ART has changed the natural history of HIV, which is now considerably a chronic disease.

Despite effectiveness of treatments, HIV-infected children still do not have the same life expectancy and quality of life compared to the general population. Perinatally infected children acquire the virus early, when their immune system has not yet reached full development and they are unable to mount efficient immune response, so the disease has a faster progression.

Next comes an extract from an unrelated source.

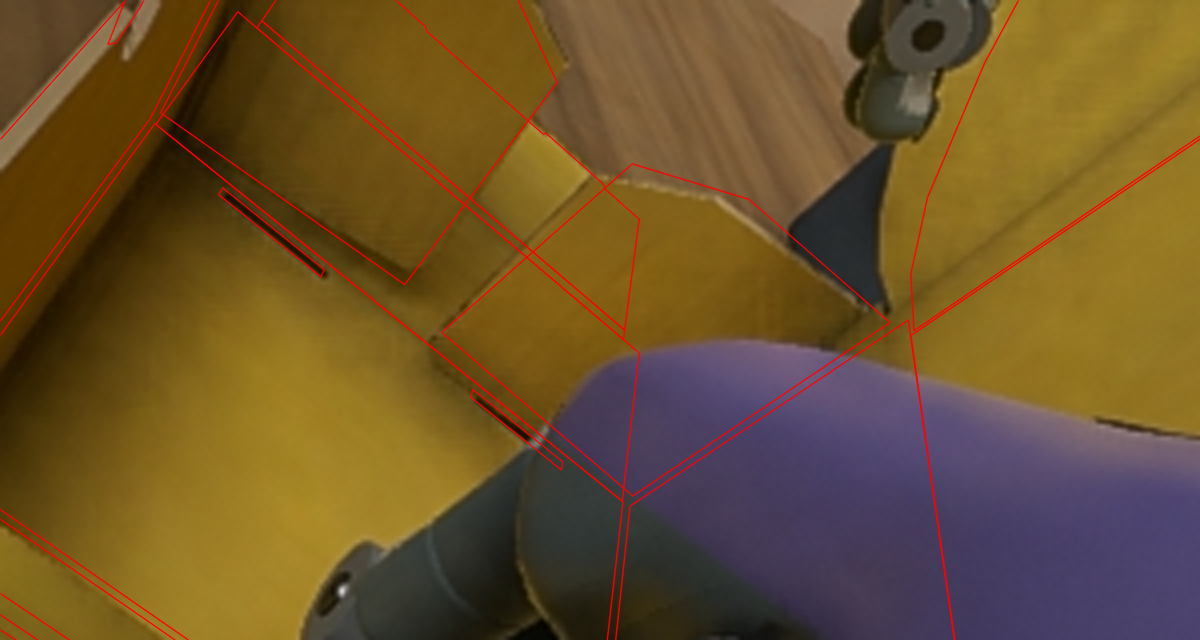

A persistent state of inflammation and activation of the immune system contributes to establishing a premature aging profile. This cannot be fully reverted by ART, representing one of the main causes of comorbidities/malignancies in treated HIV-infected children. Accumulating evidence demonstrated that the beneficial effects of ART greatly outweigh the potential side effects of NRTI use; indeed, it is mainly HIV that induces telomere attrition and premature aging. In this setting, the monitoring of markers of inflammation/immune activation and premature aging is of great clinical relevance. Early-treated children with reduced inflammatory and senescent status could reveal optimal candidates for future treatments and vaccine trials.

Conflicts of Interest

The authors declare that there is no conflict of interest regarding the publication of this paper.